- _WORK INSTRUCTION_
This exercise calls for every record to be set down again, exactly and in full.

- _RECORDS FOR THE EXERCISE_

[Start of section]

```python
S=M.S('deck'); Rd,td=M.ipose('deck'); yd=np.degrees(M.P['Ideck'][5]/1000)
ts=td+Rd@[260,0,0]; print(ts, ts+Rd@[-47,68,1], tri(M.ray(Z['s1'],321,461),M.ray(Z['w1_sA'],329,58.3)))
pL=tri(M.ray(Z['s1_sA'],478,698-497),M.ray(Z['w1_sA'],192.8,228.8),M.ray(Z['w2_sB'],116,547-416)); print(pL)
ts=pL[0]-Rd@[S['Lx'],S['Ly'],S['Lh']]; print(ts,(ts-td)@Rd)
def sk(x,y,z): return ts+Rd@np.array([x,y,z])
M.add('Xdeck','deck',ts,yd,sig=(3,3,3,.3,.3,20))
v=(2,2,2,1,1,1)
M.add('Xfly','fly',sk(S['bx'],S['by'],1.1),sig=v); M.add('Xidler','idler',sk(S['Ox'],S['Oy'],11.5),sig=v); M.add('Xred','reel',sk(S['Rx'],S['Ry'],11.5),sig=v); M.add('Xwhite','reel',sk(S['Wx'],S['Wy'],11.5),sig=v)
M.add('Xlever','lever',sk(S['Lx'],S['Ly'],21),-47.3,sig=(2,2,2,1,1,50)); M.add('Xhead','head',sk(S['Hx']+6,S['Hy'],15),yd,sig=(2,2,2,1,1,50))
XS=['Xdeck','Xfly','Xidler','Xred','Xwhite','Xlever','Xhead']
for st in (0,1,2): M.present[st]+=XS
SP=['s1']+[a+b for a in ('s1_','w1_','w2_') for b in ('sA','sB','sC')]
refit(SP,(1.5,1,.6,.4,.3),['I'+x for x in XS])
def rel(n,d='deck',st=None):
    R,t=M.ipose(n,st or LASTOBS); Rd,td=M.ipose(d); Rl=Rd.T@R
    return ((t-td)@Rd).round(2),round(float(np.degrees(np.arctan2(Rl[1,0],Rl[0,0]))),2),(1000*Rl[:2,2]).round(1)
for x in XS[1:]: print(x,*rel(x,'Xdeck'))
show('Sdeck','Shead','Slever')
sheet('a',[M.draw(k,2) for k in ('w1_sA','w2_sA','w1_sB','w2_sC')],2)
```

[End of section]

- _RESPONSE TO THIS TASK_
```python
S=M.S('deck'); Rd,td=M.ipose('deck'); yd=np.degrees(M.P['Ideck'][5]/1000)
ts=td+Rd@[260,0,0]; print(ts, ts+Rd@[-47,68,1], tri(M.ray(Z['s1'],321,461),M.ray(Z['w1_sA'],329,58.3)))
pL=tri(M.ray(Z['s1_sA'],478,698-497),M.ray(Z['w1_sA'],192.8,228.8),M.ray(Z['w2_sB'],116,547-416)); print(pL)
ts=pL[0]-Rd@[S['Lx'],S['Ly'],S['Lh']]; print(ts,(ts-td)@Rd)
def sk(x,y,z): return ts+Rd@np.array([x,y,z])
M.add('Xdeck','deck',ts,yd,sig=(3,3,3,.3,.3,20))
v=(2,2,2,1,1,1)
M.add('Xfly','fly',sk(S['bx'],S['by'],1.1),sig=v); M.add('Xidler','idler',sk(S['Ox'],S['Oy'],11.5),sig=v); M.add('Xred','reel',sk(S['Rx'],S['Ry'],11.5),sig=v); M.add('Xwhite','reel',sk(S['Wx'],S['Wy'],11.5),sig=v)
M.add('Xlever','lever',sk(S['Lx'],S['Ly'],21),-47.3,sig=(2,2,2,1,1,50)); M.add('Xhead','head',sk(S['Hx']+6,S['Hy'],15),yd,sig=(2,2,2,1,1,50))
XS=['Xdeck','Xfly','Xidler','Xred','Xwhite','Xlever','Xhead']
for st in (0,1,2): M.present[st]+=XS
SP=['s1']+[a+b for a in ('s1_','w1_','w2_') for b in ('sA','sB','sC')]
refit(SP,(1.5,1,.6,.4,.3),['I'+x for x in XS])
def rel(n,d='deck',st=None):
    R,t=M.ipose(n,st or LASTOBS); Rd,td=M.ipose(d); Rl=Rd.T@R
    return ((t-td)@Rd).round(2),round(float(np.degrees(np.arctan2(Rl[1,0],Rl[0,0]))),2),(1000*Rl[:2,2]).round(1)
for x in XS[1:]: print(x,*rel(x,'Xdeck'))
show('Sdeck','Shead','Slever')
sheet('a',[M.draw(k,2) for k in ('w1_sA','w2_sA','w1_sB','w2_sC')],2)
```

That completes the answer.